Here, in Argentina, where I am traveling to attend a conference, people use ‘vos’ instead of ‘tú’ as the second person singular pronoun.

This is not what I learned as a student of Spanish, first, briefly, in highschool, and later, much more extensively, in France, as an adult. I learned Spanish mainly from Spaniards. Spaniards don’t necessarily agree among themselves as to what constitutes proper Spanish. Speakers from Asturias don’t sound anything like speakers from, say Estremadura or Andalucia. But Spaniards all agree that the second person singular pronoun is ‘tú’. No one had ever bothered to tell me about ‘vos’.

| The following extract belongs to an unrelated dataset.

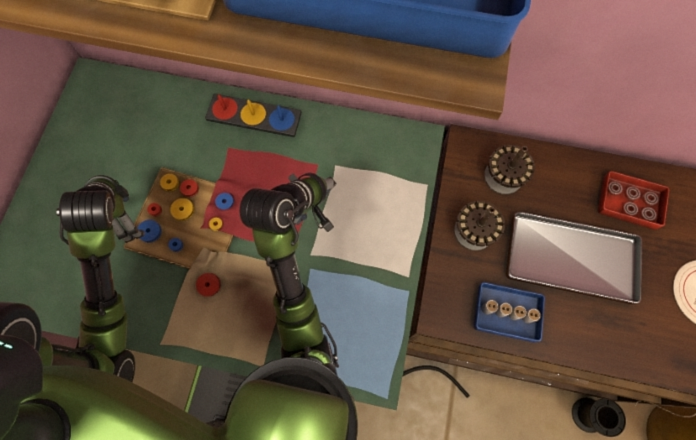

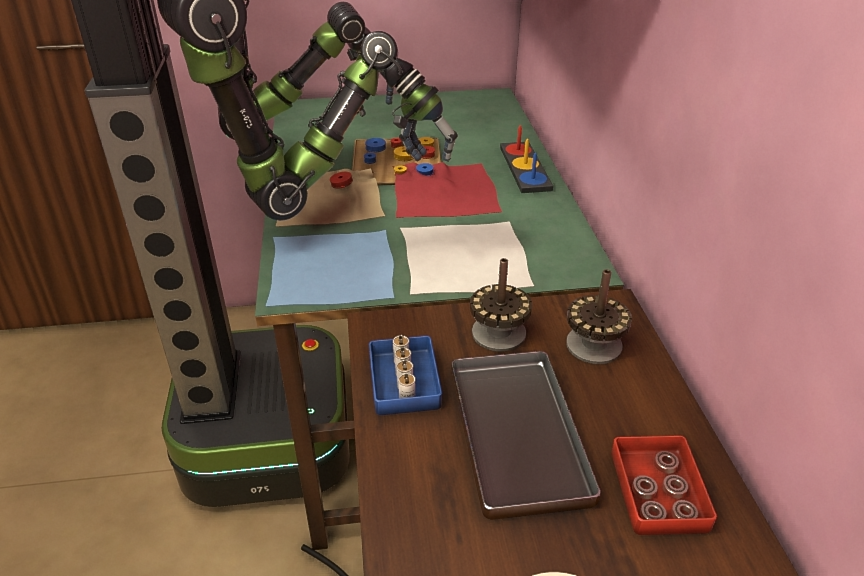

Yet ‘vos’ is no minor local quirk. It is used in what is refered to as Rioplatense Spanish, in other words, Argentina, Uruguay and Paraguay, and to a lesser extent in many other countries, ranging from Chile to Central America to bits of Colombia and Venezuela. That’s a lot of people. more than the total population of Spain.

To at least to try to use ‘vos’ instead of ‘tú’, while I’m here, is, of course, irresistible–at the risk of sounding even more confused than I aleady am. So what if I get it wrong? I am a foreigner–a ‘forastera’. I’m allowed to be confused. So in I dive, asking the taxi driver “tenés el cambio?” instead of ‘tienes’ (more later on the topic of asking for change in this country–that’s an entry all to itself).

More on vos or voseo:


In a foreign language, social awkwardness is multiplied one hundred fold. If you’re slightly shy and a bit awkward in your own language, then in the new language it’s the same, only worse. The only difference is you have no hope of truly connecting, so you don’t even try. Instead of a full-fledged personality, you settle for a persona. You’re “the foreigner”.

Being the foreigner is not a bad deal. Au contraire, It makes you special. If you avoid other expats, If you wait patiently, inevitably someone will adopt you, take you home, and show you off to their friends.

You will meet interesting people. You won’t “get” them. You can never know what they know, or understand their experience, but, as your communication skills improve, you can get a glimpse–more than a glimpse–of a different reality. For a moment, you forget yourself, and when you come back to yourself, you find that you have grown.


This blog is about my life in Spanish. I am not a native Spanish speaker. Spanish is a language I learned late in life, after my mother died. That was 10 years ago. She was 62–far too young. I was 38, and I suddenly realized that I was not going to live forever, and that whatever I wanted to do, I had better do now. There were two things I had always wanted to do: learn Spanish and play the cello.

This blog is mainly about Spanish, which I will never speak as well as I speak my native languages, French and English. In Spanish, I will always be something of an impostor. I will never really understand it or truly know it from the inside. It will never trip off my tongue effortlessly.

Learning a language is a hopeless, futile quest, but all the better. As Cyrano de Bergerac (an impostor himself) would have it, “c’est bien plus beau lorsque c’est inutile.” I know, I know, that’s French. A reference to Quijote would undoubtedly be more appropriate. Desafortunadamente (my favorite word in Spanish–impossible not to get it wrong), I have yet to read that great classic: another item on my seemingly endless list of “Things To Do in Spanish”.

In the process of discussing Spanish, I may also touch on other topics that matter to me: work, music (I did learn the cello, by the way), books, relationships, exercise, cooking, children, friends, family–what are blogs for if not to share all sorts of personal details with the universe–is someone out there?

Dear Reader, should you turn out to exist, your input and comments are highly valued and eagerly awaited.